Año a año, los Goya han demostrado ser muy importantes para la carrera política de Ángeles González-Sinde, que una vez ocupó el puesto de su partenaire en esta polémica. En 2009 se hacía la foto en la alfombra verde con el hombre al que sustituiría como ministro de Cultura, César Antonio Molina. Ella era la presidenta de la Academia de Cine, y daba un discurso que ya fue de lo más comentado de la gala. "Tenemos que seguir peleando para que las descargas ilegales no nos hagan desaparecer, para que nuestros administradores comprendan que en el negocio de la red no pueden ganar sólo las operadoras de ADSL, mientras quienes proporcionamos los contenidos, perdemos", decía. Cinco días después llegaba su premio y era nombrada ministra, con el encargo de solucionar el problema de las descargas como una de sus principales misiones, un nombramiento que fue interpretado por los internautas como una declaración de intenciones (mínimo) o una provocación (máximo). Como han demostrado después los papeles de Wikileaks, ya entonces era una prioridad del Gobierno Zapatero sacar adelante una ley que respondiera a las presiones norteamericanas y a las de la propia industria.

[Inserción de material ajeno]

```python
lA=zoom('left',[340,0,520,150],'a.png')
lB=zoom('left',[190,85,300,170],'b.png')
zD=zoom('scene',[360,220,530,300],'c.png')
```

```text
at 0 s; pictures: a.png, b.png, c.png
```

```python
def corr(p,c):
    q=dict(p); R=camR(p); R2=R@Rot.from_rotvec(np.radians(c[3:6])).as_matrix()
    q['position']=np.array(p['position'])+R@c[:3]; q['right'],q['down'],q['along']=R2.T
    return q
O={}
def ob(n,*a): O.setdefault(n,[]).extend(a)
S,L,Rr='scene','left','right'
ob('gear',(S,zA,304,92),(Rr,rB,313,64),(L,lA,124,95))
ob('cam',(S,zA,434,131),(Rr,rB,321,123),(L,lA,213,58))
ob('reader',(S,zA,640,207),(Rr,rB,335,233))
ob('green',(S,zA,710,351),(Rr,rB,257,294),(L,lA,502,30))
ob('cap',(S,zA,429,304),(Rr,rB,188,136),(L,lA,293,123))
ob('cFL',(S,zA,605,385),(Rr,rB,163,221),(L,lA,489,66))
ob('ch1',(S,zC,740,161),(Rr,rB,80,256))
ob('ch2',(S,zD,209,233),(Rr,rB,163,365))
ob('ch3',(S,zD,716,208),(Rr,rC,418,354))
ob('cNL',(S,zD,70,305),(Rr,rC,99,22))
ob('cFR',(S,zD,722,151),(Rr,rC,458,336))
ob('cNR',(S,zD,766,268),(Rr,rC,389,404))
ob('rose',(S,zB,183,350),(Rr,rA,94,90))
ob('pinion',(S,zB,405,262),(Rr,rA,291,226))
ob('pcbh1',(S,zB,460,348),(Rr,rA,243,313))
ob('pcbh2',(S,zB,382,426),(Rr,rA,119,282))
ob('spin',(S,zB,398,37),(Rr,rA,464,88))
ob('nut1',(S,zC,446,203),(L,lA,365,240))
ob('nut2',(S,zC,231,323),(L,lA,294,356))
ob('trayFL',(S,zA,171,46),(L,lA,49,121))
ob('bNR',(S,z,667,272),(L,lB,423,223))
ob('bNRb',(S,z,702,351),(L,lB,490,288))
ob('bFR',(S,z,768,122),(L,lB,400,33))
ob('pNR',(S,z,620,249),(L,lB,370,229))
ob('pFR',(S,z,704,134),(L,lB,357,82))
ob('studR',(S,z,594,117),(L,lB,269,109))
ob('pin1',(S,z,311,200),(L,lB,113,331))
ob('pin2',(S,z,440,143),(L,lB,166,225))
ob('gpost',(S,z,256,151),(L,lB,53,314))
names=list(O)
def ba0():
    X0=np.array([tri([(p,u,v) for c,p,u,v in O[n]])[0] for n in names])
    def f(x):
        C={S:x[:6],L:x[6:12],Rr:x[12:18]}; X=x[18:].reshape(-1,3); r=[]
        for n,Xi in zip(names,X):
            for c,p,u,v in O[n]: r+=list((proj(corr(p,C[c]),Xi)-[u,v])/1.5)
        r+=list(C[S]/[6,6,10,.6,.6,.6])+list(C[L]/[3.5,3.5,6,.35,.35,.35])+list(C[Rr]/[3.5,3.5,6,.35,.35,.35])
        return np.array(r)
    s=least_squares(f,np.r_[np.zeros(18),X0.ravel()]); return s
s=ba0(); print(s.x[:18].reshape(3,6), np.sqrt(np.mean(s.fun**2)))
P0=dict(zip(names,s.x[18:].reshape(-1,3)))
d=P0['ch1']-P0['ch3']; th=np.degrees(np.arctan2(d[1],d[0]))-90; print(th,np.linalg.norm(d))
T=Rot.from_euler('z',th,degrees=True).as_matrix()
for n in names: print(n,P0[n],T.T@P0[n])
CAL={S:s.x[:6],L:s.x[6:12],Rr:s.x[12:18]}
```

Al año siguiente, Sinde ya era ministra, y asistía a la entrega desde las butacas. Pero en 2010 las miradas no estaban puesta en ella, ni en el hombre que la había relevado al frente de la Academia, Álex de la Iglesia, que en esa ocasión no citó a internet. Entonces el morbo era ver a Almodóvar reconciliándose con el cine español y a Pé y Bardem sentados juntos. Para Bardem (pitado por cierto a la entrada por Anonymous por su posición sobre la Ley Sinde) también ha sido unos Goyas muy distintos este año. Pero esa ya es otra historia.